Scaling of global properties of fluctuating streamwise velocities in pipe flow: Impact of the viscous term

TL;DR

This paper investigates how viscous effects influence the global scaling of streamwise velocity fluctuations in pipe flow, revealing a transition at high Reynolds numbers and introducing the concept of a 'global peak' in velocity profiles.

Contribution

It extends previous scaling analysis by incorporating viscous terms, identifying a new 'global peak' and a transition point at high Reynolds numbers, enhancing understanding of turbulence structure.

Findings

Identification of a 'global peak' in velocity fluctuations

Transition at Reynolds number around 10,000

Impact of viscous and wake terms on turbulence scaling

Abstract

We extend the procedure outlined in [Basse, "Scaling of global properties of fluctuating and mean streamwise velocities in pipe flow: Characterization of a high Reynolds number transition region," Phys.

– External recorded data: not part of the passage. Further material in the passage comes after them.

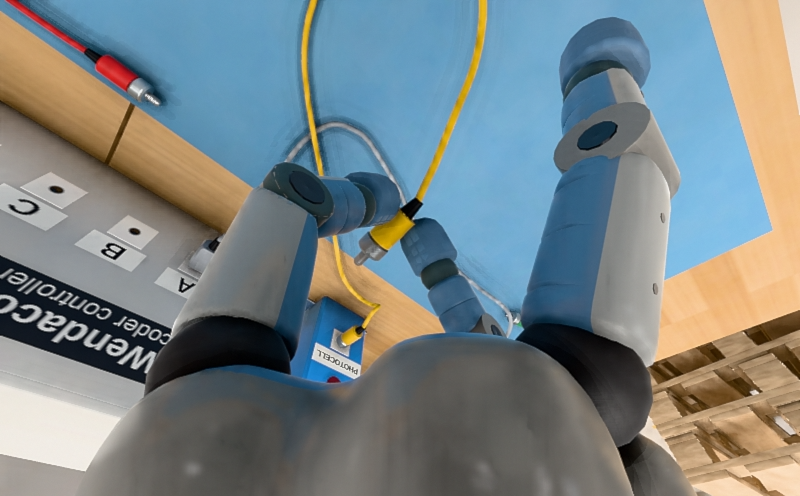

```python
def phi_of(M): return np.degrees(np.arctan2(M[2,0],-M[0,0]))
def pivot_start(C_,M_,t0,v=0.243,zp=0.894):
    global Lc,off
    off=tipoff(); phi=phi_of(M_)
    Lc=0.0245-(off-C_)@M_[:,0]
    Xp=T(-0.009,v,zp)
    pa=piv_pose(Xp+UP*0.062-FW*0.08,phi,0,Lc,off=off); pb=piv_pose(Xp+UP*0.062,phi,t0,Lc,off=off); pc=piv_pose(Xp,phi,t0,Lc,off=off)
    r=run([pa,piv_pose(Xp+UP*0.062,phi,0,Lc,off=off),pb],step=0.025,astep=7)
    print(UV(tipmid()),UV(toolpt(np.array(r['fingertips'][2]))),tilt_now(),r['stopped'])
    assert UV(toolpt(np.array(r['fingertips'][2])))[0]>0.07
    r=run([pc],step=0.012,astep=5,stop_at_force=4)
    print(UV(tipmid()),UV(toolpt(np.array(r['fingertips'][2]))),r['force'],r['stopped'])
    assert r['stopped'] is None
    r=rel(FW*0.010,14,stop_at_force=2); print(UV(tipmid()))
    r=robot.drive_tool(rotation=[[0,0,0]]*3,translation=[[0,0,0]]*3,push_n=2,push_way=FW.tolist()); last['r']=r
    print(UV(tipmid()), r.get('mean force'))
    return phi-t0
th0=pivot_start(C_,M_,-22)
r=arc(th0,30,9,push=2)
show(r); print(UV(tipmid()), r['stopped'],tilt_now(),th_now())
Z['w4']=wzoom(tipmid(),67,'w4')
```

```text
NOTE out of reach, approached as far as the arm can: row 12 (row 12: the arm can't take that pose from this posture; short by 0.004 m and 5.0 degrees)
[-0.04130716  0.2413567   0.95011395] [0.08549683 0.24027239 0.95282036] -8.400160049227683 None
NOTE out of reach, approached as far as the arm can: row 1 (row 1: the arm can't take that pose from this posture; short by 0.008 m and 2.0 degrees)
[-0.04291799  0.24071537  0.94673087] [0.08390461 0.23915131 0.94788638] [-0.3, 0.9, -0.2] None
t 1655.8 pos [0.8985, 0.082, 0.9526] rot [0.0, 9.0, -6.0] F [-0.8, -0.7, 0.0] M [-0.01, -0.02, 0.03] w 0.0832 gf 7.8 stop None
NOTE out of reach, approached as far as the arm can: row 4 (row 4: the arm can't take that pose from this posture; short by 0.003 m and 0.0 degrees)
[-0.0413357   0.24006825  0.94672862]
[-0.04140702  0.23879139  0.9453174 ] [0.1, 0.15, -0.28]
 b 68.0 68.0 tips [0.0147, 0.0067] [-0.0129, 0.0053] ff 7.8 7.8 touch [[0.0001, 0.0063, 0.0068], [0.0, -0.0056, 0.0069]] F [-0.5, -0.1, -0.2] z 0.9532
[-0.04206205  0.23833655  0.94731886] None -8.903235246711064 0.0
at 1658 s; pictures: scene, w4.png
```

Fluids Vol. 33, 065127 (2021)] to study global, i.e. radially averaged, scaling of streamwise velocity fluctuations. A viscous term is added to the log-law scaling which leads to the existence of a mathematical abstraction which we call the "global peak". The position and amplitude of this global peak are characterized and compared to the inner and outer peaks. A transition at a friction Reynolds number of order 10000 is identified. Consequences for the global peak scaling, length scales, non-zero asymptotic viscosity, turbulent energy production/dissipation and turbulence intensity scaling are appraised along with the impact of including an additional wake term.